Appellate court judgment affirmed in part and reversed in part; circuit court judgment affirmed.
NOTES
[1] Although the State cites People v. Pasch, 152 Ill.2d 133, 178 Ill.Dec. 38, 604 N.E.2d 294 (1992), as authoritative on this point, the defendant in Pasch did not argue that his out-of-court statement was admissible under Chambers, and this court found it was properly excluded as hearsay and as an admission. Pasch, 152 Ill.2d at 196-97, 178 Ill.Dec. 38, 604 N.E.2d 294.
[2] In People v. Meyer, 110 Ill.App.3d 673, 679, 66 Ill.Dec. 396, 442 N.E.2d 957 (1982), the appellate court over broadly interpreted Hobbs to mean that "once a prior conviction is used to turn a misdemeanor into a felony or impose an extended term, the usefulness for sentencing purposes is exhausted." Owens relied on Meyer, and Ward summarily cited to Owens. Therefore, to the extent that these cases conflict with our holding herein, they are rejected.

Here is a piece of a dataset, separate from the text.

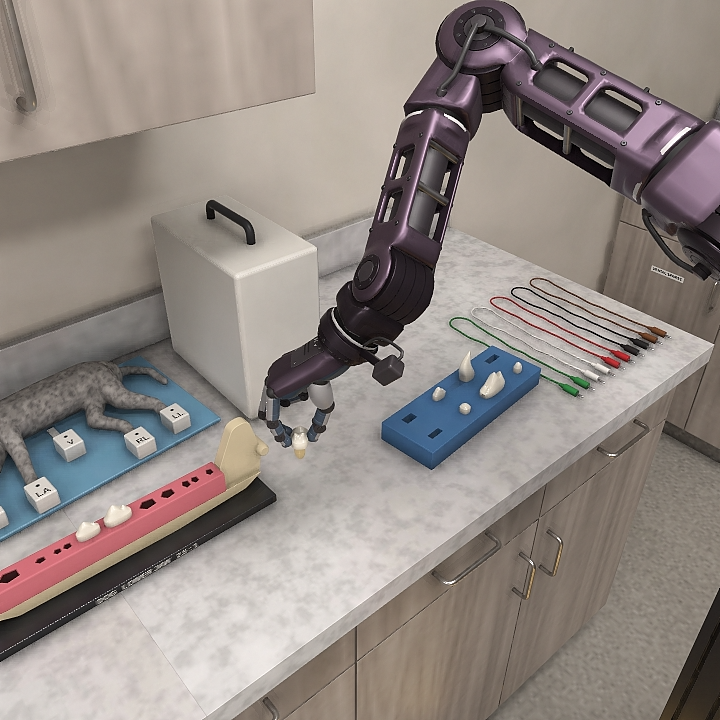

[3] In the instant case, the two prior convictions used to establish defendant's eligibility to be sentenced to a Class X term are not elements of the substantive offense of second degree murder, but merely matters to be considered for sentence enhancement. See People v. Washington, 195 Ill.App.3d 520, 530, 142 Ill.Dec. 326, 552 N.E.2d 1067 (1990).